QUALITY play in the final third of the park is what helped Buckie Thistle into the first-round proper of the Highland League (Morganti) Cup according to Nairn County boss Ronnie Sharp, who saw his side’s poor run of results continue.
There was not too much between the sides over the piece but it was at the sharp end where Buckie excelled with a stunning Andrew MacAskill strike giving them the lead on the stroke of half-time before a Steven Ross bullet made it two 10 minutes after the turnaround.
Substitute Sam Urquhart’s effort 10 minutes from the end added an unfair slant to the score line, although County managed to prevent a Buckie clean sheet through Dylan Mackenzie’s penalty kick in the final minute of the 90.
Sharp said: “Buckie were a lot more clinical in the final third and I thought that was the difference between the two teams.
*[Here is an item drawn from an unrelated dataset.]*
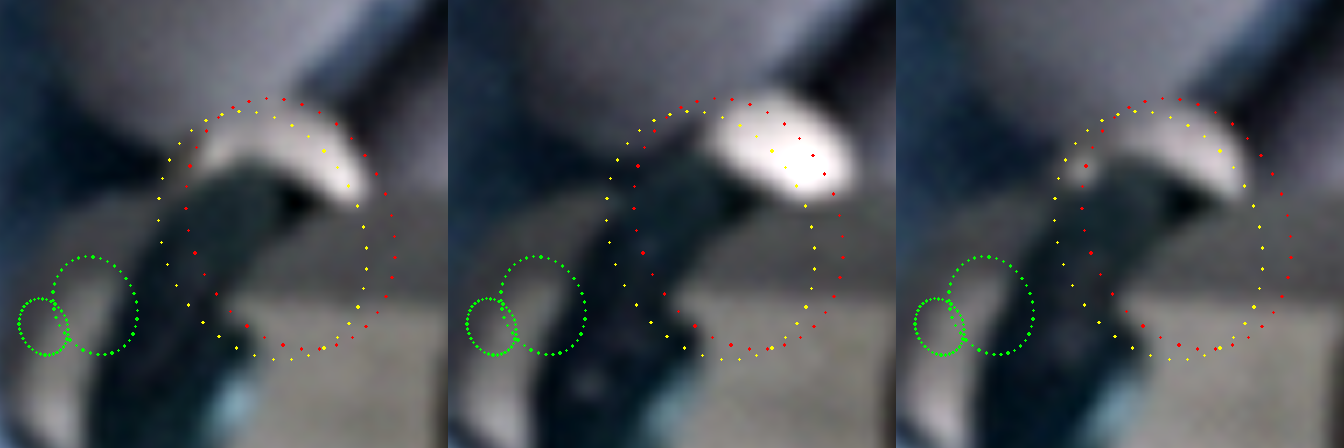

Our build-up play was pretty good at times but we just seem to be going through a real bad patch at the moment and we are lacking goals. Hopefully, we can get out of that but it is something we need to keep working on.
“Our goals tally is not the best and that has been shown up in the last four games. Football is all about scoring goals and doing so at the right times. And I thought Buckie did that when they scored bang on half-time. Then, in the first 10 minutes of the second, we were on top but Buckie scored again. A bit of frustration set in with us and we gave another one away but it is one of those tough times we are going through at the moment.”
MacAskill’s opener was fit to win any match while the ball was in the net in the blink of an eye as soon as Ross got turned five yards inside the County box for Buckie’s second. But for all of Nairn’s promising efforts going forward, Thistle goalkeeper Lee Herbert would not have needed to wash his gloves when he arrived home on Saturday evening.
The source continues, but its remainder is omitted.